There were Amerindians on Barbados for upwards of a thousand years. The first Europeans to find the island were the Portuguese, who named it ‘Os Barbados’ after the Bearded Fig trees which grew on the beaches, and left behind some wild pigs.
These bred successfully and provided meat for the first English settlers, who arrived in 1627 and found an island which was otherwise uninhabited. It is not clear why the Amerindians abandoned the island, although several theories exist. King Charles I gave the Earl of Carlisle permission to colonize the island and it was his appointed Governor, Henry Hawley, who in 1639 founded the House of Assembly. Within a few years, there were upwards of 40,000 white settlers, mostly small farmers, and equivalent in number to about 1% of the total population of England at this period. After the ‘sugar revolution’ of the 1650s most of the white population left. For the rest of the colonial period sugar was king, and the island was dominated by a small group of whites who owned the estates, the ‘plantocracy’. The majority of the population today is descended from African slaves who were brought in to work on the plantations; but there is a substantial mixed-race population, and there has always been a small number of poor whites, particularly in the east part of the island. Many of these are descended from 100 prisoners transported in 1686 after the failed Monmouth rebellion and Judge Jeffrey’s ‘Bloody Assizes’.

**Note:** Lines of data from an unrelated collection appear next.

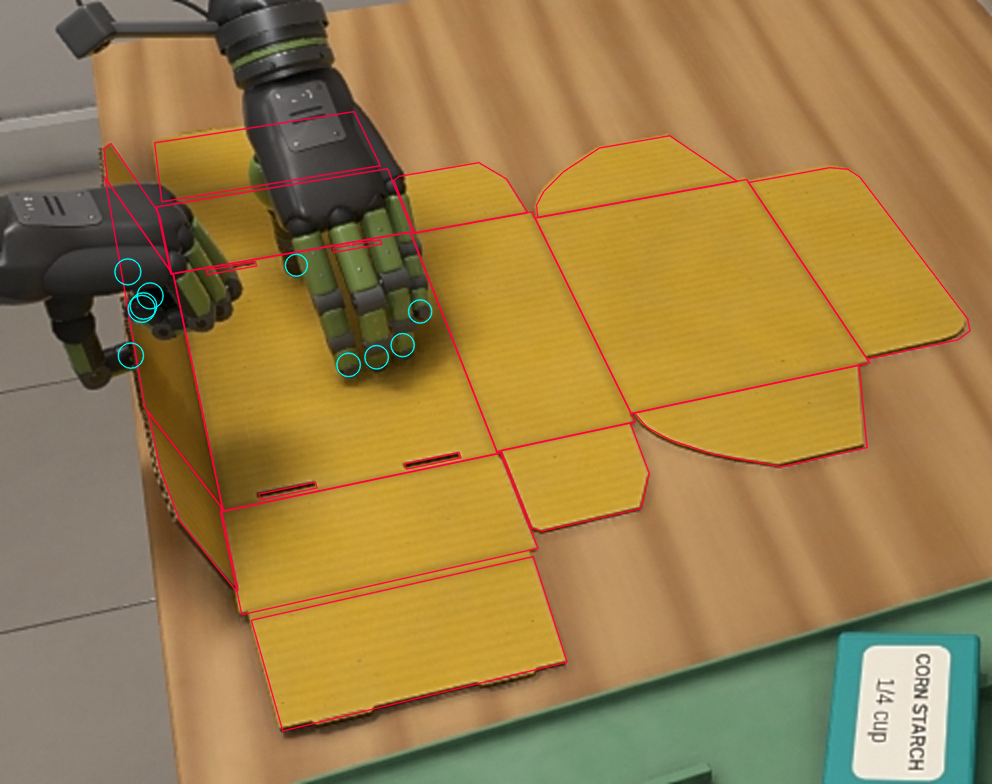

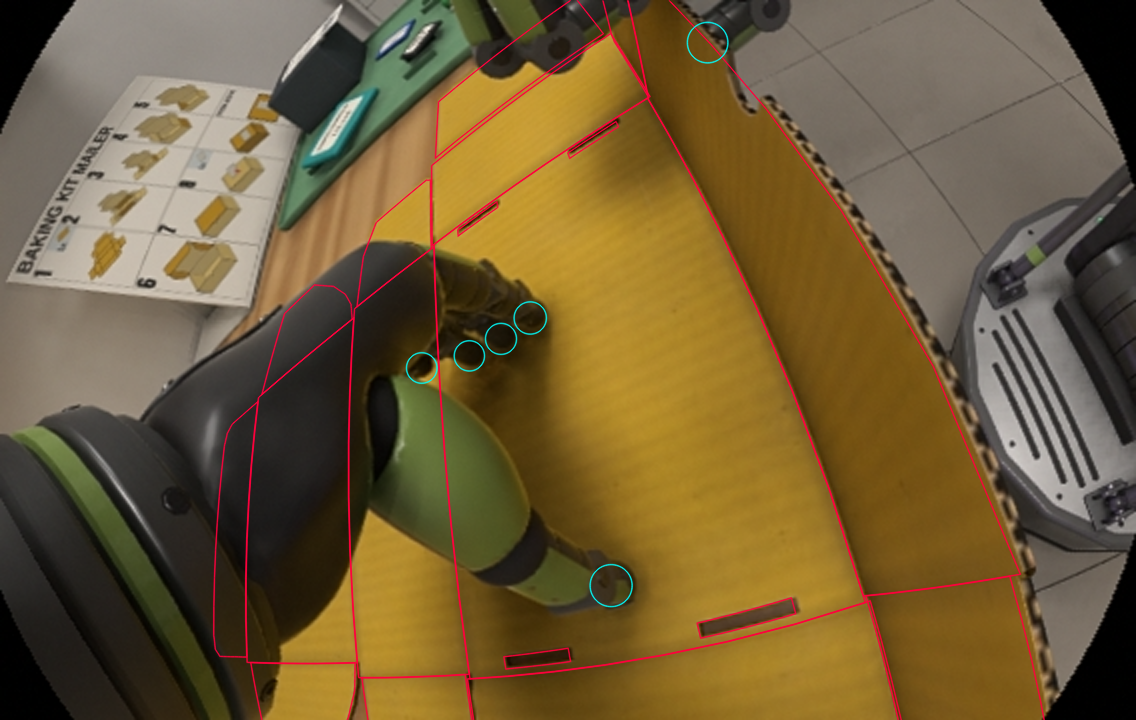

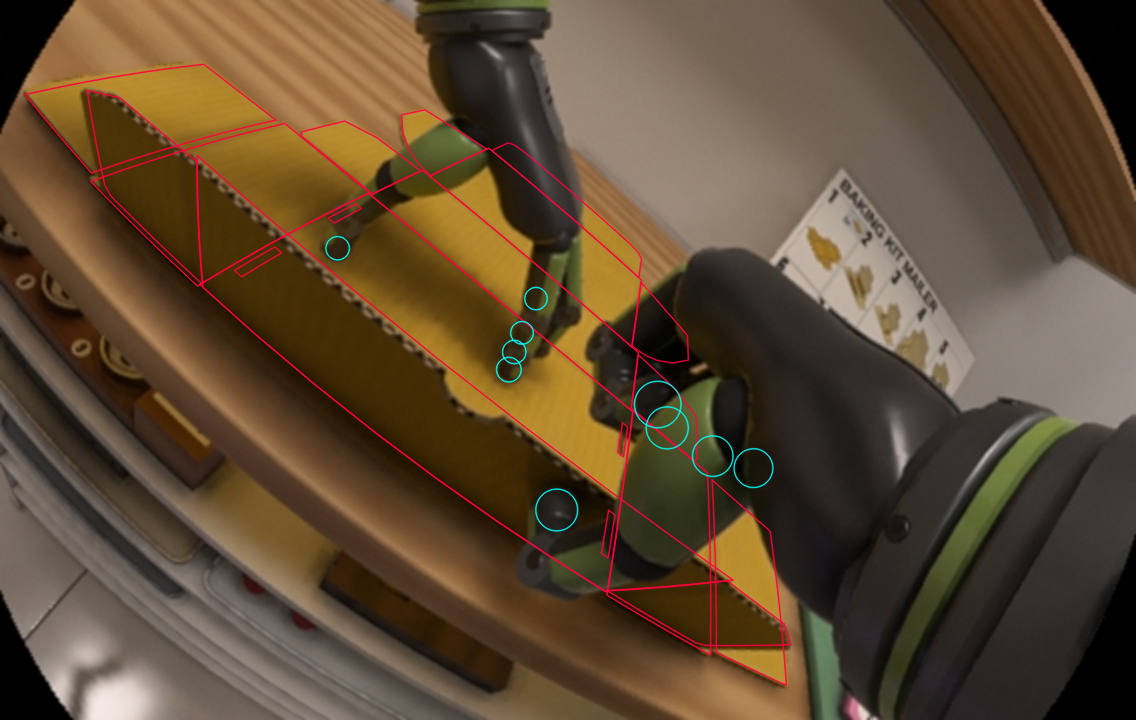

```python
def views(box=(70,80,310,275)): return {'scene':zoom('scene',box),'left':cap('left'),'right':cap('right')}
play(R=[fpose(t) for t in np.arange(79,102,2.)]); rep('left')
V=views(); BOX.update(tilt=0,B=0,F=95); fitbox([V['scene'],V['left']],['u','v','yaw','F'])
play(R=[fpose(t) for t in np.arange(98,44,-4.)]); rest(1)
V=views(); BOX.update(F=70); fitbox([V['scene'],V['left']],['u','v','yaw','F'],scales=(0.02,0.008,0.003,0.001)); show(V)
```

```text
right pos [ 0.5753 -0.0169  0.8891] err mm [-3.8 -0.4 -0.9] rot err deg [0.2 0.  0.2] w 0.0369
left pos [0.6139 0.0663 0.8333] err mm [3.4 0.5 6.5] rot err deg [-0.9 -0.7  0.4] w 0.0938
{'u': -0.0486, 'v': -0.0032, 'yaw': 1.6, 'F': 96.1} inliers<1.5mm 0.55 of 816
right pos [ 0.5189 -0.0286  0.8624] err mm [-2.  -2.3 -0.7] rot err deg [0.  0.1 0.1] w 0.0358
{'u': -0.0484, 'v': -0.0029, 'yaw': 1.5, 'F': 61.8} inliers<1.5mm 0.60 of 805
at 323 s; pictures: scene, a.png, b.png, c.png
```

The two principal political parties are the Barbados Labour Party (BLP) and the Democratic Labour Party (DLP). A third party is the National Democratic Party (NDP), but it is no longer very active. The Democratic Labour Party held office in 1986-94. Economic difficulties in the 1990s eroded support for the government. The Prime Minister Erskine Sandiford narrowly lost a vote of confidence in June 1994, and stood aside for his Finance Minister David Thompson, who led the party into a general election on 6 September. The BLP won the elections with 19 seats, compared with eight for the DLP and one for the NDP. Mr Owen Arthur, then 44, an economist, became Prime Minister and took on the portfolios of Finance and Economic Affairs. In the January 1999 general elections, the BLP was returned with an overwhelming vote of confidence. It won 26 of the 28 seats, while the DLP won the other two. The NDM did not contest the elections.